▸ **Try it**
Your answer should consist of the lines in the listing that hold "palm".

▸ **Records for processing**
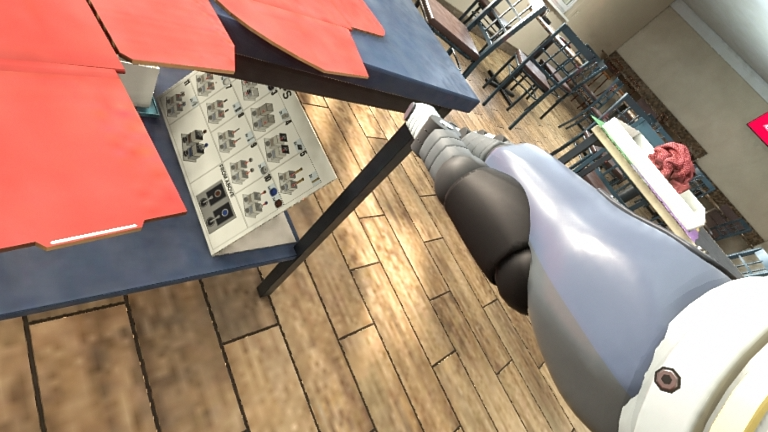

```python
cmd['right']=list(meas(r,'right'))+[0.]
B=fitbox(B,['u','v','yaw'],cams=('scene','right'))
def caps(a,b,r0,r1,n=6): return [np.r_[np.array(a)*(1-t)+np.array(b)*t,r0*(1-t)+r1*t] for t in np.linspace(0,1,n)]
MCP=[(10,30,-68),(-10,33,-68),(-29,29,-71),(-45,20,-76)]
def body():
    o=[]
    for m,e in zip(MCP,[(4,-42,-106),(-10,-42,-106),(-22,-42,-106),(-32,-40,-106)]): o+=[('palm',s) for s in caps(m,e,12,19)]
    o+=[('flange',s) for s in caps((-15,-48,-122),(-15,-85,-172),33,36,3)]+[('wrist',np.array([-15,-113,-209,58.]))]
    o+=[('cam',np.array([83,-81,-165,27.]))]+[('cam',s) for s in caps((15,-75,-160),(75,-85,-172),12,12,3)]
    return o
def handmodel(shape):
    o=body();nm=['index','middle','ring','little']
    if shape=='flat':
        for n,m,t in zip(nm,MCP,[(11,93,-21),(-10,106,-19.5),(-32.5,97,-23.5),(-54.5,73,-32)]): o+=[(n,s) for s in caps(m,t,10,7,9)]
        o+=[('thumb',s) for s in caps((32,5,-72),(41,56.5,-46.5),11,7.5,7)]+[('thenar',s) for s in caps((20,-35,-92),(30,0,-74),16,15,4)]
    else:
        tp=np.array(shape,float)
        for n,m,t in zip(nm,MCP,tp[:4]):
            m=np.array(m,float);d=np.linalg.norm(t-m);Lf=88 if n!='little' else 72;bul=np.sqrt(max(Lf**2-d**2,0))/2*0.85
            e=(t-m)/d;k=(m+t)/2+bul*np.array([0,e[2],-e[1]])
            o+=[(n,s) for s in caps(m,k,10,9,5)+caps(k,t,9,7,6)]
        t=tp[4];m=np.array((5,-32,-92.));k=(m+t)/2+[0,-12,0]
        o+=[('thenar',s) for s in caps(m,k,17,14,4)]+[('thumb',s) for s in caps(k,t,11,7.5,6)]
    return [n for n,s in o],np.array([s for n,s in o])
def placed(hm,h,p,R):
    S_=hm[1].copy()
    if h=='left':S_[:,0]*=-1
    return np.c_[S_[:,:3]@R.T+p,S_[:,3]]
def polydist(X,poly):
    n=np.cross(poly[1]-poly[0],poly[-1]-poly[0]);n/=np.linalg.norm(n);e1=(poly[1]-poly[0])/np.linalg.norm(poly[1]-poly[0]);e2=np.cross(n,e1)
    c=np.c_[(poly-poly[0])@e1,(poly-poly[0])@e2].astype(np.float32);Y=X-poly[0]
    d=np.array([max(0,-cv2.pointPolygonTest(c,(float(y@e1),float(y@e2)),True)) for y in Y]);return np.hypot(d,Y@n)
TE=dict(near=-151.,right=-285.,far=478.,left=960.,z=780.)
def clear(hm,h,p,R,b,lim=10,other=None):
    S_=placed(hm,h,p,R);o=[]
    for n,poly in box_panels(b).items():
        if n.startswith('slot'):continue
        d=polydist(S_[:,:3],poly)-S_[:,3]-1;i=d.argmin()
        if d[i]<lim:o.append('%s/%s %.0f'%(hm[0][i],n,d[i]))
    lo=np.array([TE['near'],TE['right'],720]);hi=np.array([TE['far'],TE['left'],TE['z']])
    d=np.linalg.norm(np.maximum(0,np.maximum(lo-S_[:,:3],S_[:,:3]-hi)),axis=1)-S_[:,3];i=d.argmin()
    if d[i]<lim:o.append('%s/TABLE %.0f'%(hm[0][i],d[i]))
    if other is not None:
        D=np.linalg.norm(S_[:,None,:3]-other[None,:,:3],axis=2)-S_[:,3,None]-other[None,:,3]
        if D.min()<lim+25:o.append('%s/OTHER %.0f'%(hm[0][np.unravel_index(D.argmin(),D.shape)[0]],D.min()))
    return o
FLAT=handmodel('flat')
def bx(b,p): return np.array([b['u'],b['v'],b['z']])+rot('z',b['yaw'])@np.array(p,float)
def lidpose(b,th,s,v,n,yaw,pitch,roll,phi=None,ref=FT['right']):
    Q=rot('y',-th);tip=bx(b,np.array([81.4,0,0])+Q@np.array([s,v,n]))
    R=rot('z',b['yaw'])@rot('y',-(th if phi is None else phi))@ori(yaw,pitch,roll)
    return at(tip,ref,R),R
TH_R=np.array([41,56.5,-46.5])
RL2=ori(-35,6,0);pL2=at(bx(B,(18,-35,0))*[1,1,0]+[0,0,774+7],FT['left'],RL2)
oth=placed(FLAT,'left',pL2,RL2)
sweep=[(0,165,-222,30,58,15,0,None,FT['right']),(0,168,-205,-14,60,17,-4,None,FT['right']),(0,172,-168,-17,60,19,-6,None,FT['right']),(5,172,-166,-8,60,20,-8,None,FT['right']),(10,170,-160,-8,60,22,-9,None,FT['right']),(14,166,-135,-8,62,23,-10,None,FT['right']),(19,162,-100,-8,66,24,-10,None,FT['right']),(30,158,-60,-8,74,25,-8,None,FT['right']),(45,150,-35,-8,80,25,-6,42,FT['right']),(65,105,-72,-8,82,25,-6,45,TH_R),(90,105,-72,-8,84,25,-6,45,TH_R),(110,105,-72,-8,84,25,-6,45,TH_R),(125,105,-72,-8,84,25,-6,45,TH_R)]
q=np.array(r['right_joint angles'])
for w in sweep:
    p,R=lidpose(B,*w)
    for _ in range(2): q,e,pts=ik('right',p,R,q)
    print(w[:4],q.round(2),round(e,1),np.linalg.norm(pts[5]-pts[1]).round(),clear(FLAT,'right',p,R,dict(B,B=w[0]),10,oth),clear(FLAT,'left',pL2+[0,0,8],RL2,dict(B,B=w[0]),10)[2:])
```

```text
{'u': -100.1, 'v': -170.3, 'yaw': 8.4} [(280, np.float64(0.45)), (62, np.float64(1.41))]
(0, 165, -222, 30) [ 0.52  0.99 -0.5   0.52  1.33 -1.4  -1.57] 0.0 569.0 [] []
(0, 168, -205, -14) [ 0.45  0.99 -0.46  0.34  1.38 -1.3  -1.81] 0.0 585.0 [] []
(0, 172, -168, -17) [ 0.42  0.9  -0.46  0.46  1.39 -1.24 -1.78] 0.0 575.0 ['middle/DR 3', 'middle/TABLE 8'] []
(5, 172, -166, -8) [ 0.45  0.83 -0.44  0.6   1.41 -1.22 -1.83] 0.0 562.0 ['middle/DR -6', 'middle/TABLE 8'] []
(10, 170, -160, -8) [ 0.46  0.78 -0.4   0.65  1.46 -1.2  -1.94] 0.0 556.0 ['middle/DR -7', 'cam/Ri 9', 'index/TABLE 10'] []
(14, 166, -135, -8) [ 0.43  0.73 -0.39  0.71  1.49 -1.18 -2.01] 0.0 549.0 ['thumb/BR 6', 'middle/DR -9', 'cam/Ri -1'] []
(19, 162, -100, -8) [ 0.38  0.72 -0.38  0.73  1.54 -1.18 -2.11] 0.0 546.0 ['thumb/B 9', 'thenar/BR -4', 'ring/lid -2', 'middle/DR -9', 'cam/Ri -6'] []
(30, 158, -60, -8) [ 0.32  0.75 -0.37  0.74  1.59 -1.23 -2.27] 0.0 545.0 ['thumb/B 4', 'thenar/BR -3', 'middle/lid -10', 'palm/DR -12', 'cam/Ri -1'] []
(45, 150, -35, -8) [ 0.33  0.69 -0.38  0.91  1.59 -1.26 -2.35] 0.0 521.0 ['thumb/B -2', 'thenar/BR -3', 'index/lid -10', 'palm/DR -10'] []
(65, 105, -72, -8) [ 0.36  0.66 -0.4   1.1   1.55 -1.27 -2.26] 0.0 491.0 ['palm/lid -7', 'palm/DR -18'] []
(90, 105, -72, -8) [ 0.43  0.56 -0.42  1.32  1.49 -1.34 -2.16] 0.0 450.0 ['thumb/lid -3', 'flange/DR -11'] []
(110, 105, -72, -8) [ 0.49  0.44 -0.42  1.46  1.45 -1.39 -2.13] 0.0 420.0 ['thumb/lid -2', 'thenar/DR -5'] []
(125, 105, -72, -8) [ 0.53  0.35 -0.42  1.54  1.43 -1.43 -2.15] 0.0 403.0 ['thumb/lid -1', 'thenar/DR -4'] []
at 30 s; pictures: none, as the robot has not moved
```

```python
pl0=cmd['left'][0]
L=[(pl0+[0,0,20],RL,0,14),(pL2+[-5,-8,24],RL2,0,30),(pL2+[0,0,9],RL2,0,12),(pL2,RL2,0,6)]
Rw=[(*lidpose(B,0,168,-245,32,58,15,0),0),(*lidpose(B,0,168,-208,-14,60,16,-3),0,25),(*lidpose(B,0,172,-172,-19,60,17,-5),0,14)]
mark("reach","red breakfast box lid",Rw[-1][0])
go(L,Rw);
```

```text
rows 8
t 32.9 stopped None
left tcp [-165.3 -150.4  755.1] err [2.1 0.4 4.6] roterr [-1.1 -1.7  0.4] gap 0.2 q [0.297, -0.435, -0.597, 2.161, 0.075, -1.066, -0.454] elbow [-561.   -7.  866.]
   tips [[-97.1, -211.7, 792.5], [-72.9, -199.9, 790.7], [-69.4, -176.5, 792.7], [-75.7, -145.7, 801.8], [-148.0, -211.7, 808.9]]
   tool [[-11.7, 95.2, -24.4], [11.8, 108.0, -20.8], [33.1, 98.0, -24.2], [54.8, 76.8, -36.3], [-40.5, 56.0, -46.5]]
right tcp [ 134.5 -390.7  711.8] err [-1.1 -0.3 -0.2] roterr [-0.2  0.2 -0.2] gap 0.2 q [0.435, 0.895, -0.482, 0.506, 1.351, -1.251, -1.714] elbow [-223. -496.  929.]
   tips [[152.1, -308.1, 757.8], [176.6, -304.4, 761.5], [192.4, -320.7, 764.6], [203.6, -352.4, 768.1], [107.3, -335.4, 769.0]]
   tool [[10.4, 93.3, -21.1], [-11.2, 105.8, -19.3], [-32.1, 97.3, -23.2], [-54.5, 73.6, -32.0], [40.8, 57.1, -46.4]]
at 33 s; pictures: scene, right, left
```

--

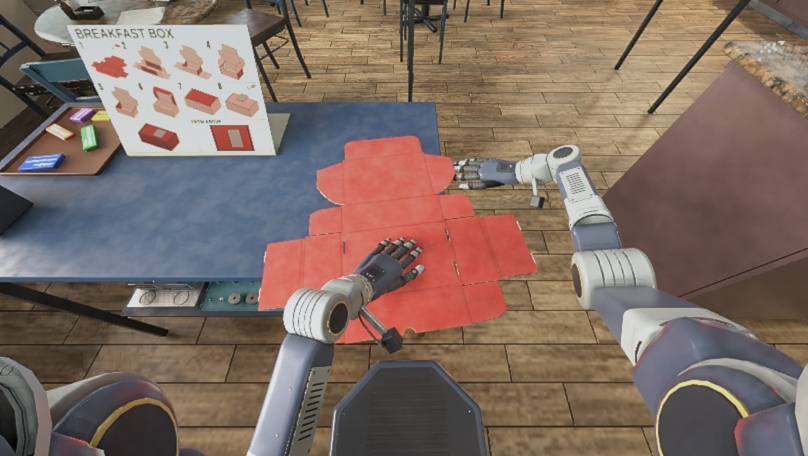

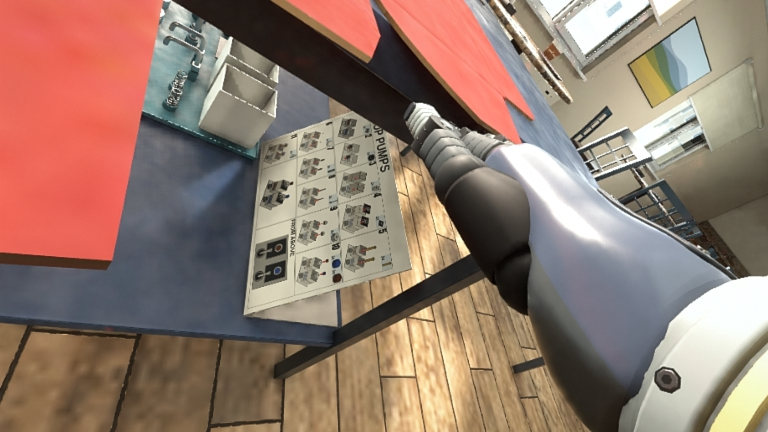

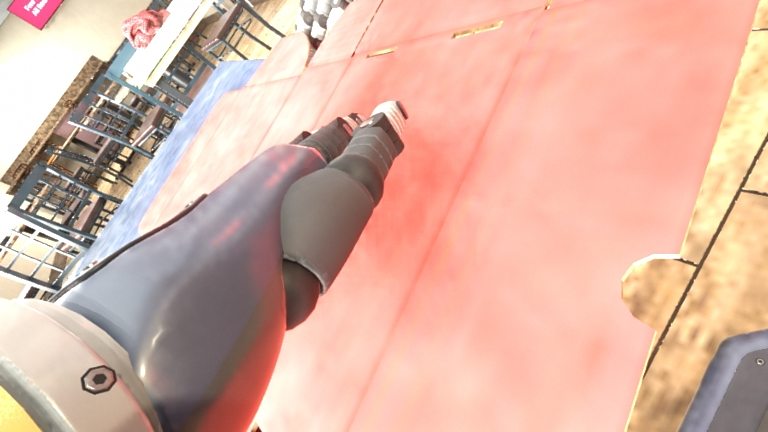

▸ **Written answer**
    for m,e in zip(MCP,[(4,-42,-106),(-10,-42,-106),(-22,-42,-106),(-32,-40,-106)]): o+=[('palm',s) for s in caps(m,e,12,19)]
(30, 158, -60, -8) [ 0.32  0.75 -0.37  0.74  1.59 -1.23 -2.27] 0.0 545.0 ['thumb/B 4', 'thenar/BR -3', 'middle/lid -10', 'palm/DR -12', 'cam/Ri -1'] []
(45, 150, -35, -8) [ 0.33  0.69 -0.38  0.91  1.59 -1.26 -2.35] 0.0 521.0 ['thumb/B -2', 'thenar/BR -3', 'index/lid -10', 'palm/DR -10'] []
(65, 105, -72, -8) [ 0.36  0.66 -0.4   1.1   1.55 -1.27 -2.26] 0.0 491.0 ['palm/lid -7', 'palm/DR -18'] []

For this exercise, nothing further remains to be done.